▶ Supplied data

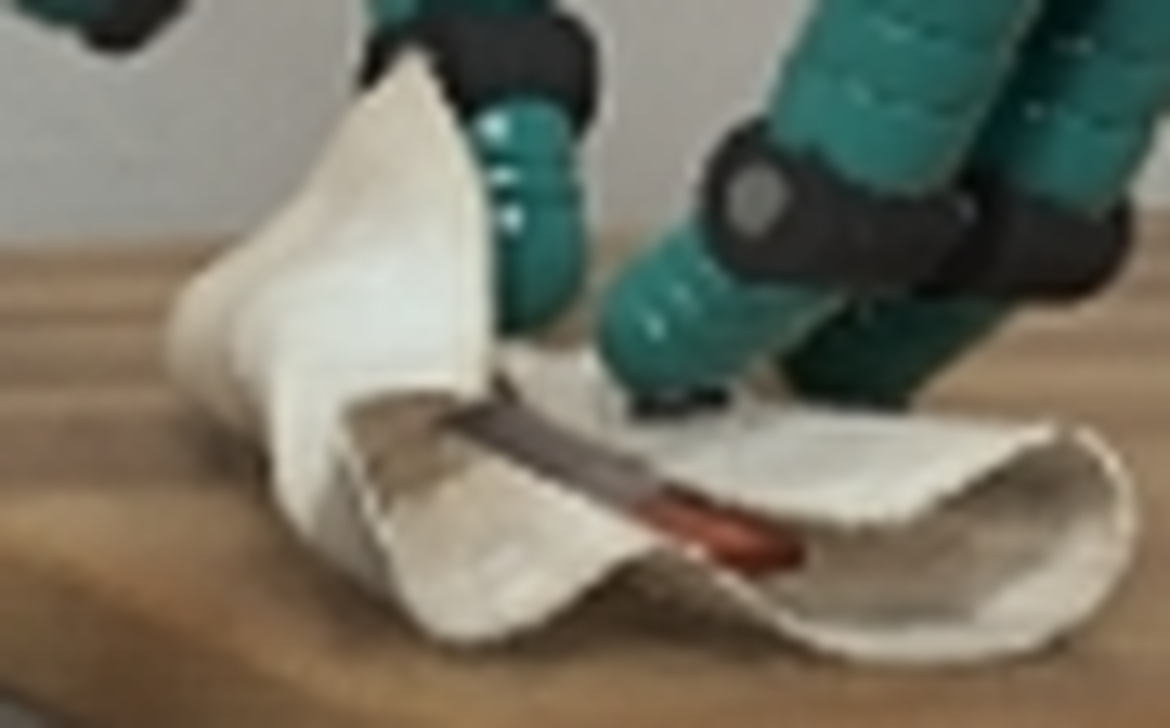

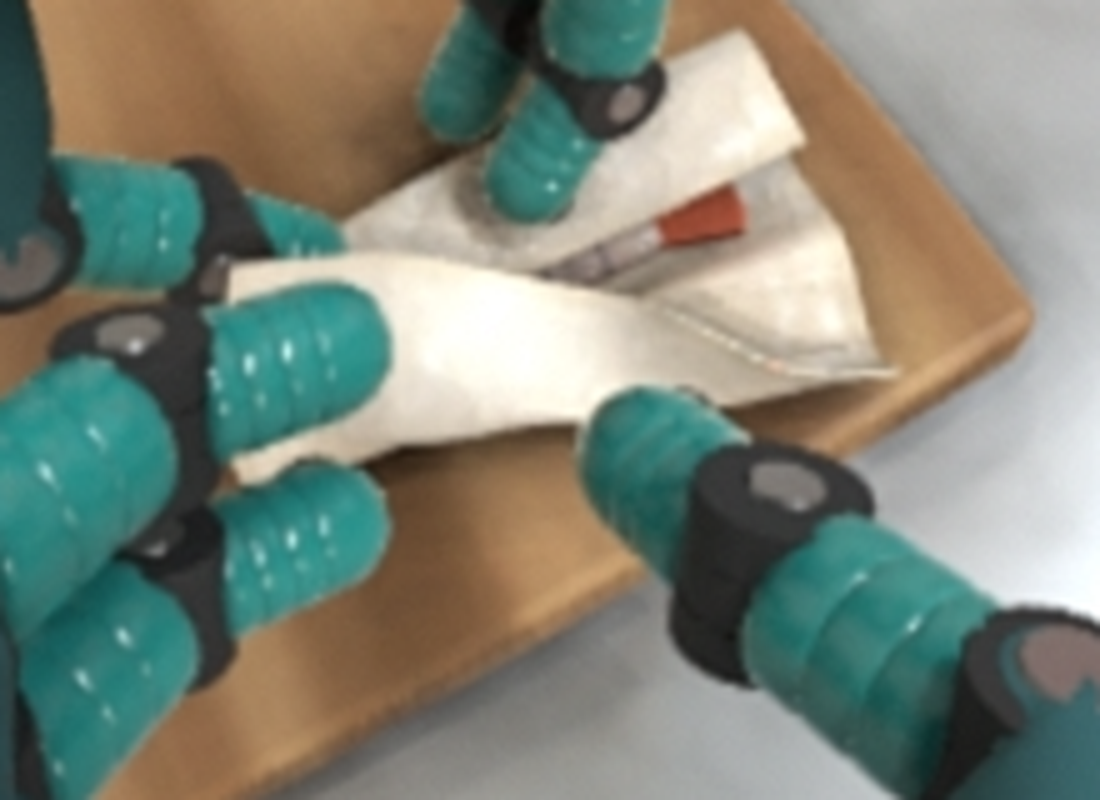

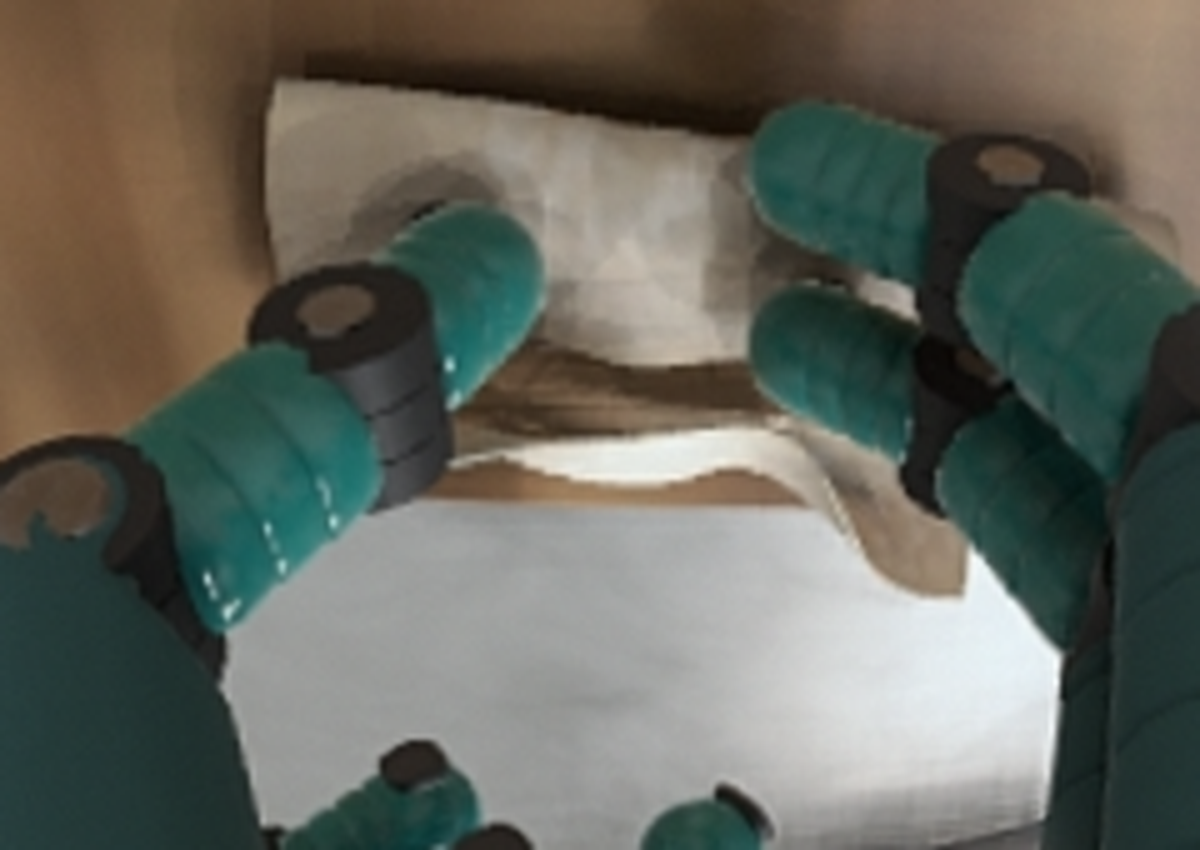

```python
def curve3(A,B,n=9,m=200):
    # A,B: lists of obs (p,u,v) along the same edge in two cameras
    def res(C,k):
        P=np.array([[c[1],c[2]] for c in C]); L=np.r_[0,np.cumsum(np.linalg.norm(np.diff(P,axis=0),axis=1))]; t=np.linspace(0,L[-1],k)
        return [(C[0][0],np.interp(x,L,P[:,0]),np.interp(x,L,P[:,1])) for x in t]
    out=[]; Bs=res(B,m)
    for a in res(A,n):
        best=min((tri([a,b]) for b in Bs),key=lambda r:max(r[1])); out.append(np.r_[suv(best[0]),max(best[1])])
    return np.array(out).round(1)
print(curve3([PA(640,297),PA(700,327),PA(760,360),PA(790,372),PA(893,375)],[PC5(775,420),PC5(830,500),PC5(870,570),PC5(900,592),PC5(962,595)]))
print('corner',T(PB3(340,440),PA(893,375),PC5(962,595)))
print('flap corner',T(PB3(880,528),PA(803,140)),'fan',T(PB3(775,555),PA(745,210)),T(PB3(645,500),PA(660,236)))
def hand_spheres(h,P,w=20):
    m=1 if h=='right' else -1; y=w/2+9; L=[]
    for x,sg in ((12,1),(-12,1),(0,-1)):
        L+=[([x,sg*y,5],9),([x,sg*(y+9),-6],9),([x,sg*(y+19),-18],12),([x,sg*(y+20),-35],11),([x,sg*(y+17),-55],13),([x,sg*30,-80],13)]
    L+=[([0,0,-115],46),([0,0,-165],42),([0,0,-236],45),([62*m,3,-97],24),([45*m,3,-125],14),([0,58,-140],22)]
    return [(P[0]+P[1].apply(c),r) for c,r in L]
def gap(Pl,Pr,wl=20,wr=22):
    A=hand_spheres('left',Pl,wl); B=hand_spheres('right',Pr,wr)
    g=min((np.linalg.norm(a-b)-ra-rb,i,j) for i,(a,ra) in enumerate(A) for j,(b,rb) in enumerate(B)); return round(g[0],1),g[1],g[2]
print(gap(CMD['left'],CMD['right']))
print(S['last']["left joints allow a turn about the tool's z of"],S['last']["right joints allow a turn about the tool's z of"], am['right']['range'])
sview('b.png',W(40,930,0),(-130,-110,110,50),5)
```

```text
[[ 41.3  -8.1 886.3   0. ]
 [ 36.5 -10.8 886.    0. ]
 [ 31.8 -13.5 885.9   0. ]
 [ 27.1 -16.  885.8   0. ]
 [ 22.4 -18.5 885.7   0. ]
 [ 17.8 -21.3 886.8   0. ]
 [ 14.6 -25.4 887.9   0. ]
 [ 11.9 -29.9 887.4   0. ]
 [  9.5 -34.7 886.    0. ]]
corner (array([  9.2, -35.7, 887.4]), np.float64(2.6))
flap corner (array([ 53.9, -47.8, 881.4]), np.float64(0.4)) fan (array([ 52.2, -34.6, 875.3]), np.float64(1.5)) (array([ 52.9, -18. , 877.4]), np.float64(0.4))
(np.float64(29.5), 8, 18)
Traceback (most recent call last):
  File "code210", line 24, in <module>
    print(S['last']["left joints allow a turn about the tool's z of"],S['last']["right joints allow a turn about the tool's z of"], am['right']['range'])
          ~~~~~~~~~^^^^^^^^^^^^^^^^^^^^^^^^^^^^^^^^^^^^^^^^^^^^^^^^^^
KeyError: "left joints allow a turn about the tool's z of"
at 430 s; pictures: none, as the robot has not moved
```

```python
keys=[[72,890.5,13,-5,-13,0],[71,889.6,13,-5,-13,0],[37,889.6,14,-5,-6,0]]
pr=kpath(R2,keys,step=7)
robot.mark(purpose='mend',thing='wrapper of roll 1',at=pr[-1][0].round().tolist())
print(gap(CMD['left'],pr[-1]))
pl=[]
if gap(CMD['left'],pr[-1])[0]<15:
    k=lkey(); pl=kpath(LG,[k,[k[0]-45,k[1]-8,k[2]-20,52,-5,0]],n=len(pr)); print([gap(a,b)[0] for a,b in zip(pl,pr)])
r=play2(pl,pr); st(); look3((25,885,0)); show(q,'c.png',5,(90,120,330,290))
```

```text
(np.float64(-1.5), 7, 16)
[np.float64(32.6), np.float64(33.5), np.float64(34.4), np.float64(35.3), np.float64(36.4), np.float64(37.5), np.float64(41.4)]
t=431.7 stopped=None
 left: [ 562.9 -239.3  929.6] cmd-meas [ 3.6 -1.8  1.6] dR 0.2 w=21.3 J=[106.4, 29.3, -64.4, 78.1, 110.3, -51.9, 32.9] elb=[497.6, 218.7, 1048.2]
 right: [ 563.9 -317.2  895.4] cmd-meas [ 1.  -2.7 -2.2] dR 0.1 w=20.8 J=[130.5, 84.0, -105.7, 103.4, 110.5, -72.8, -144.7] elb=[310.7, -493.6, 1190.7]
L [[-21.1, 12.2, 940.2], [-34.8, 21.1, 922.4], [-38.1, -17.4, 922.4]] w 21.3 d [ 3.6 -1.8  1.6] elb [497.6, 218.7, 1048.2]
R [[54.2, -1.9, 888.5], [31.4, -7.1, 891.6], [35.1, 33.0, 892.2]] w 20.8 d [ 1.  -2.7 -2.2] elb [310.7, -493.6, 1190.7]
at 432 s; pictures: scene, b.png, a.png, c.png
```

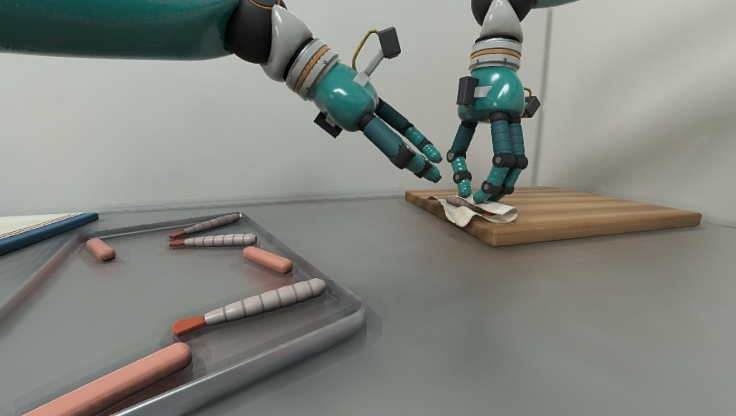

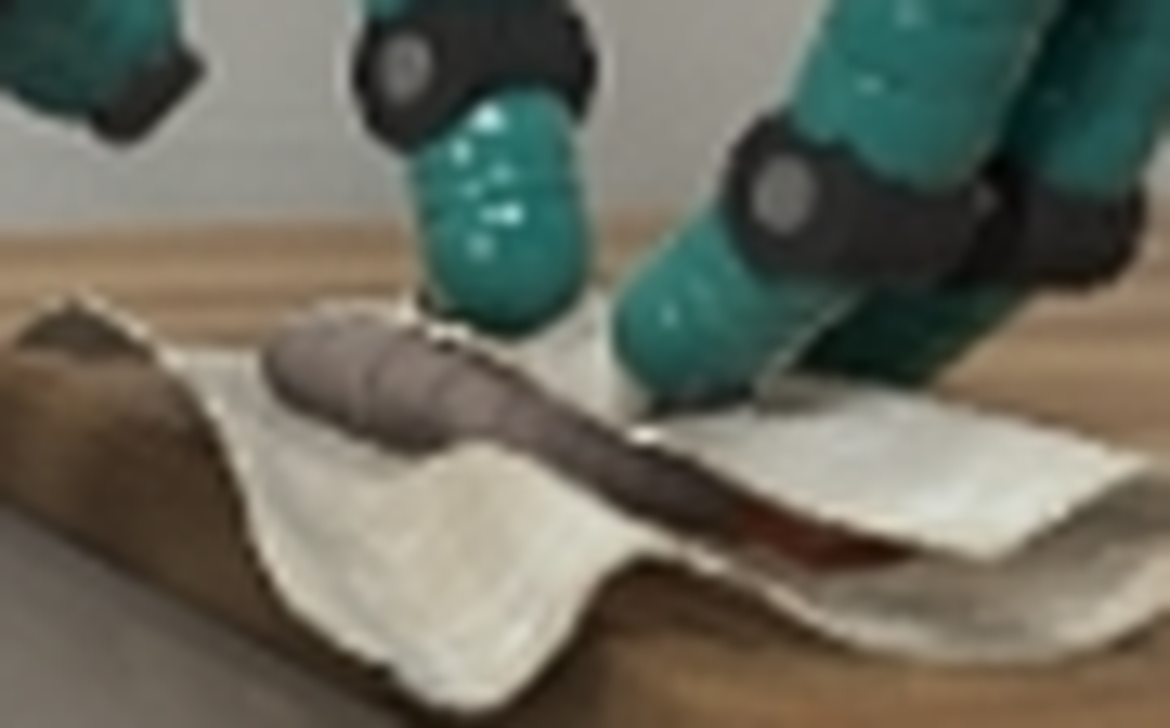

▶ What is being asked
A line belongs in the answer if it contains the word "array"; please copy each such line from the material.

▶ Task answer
        P=np.array([[c[1],c[2]] for c in C]); L=np.r_[0,np.cumsum(np.linalg.norm(np.diff(P,axis=0),axis=1))]; t=np.linspace(0,L[-1],k)
    return np.array(out).round(1)
corner (array([  9.2, -35.7, 887.4]), np.float64(2.6))
flap corner (array([ 53.9, -47.8, 881.4]), np.float64(0.4)) fan (array([ 52.2, -34.6, 875.3]), np.float64(1.5)) (array([ 52.9, -18. , 877.4]), np.float64(0.4))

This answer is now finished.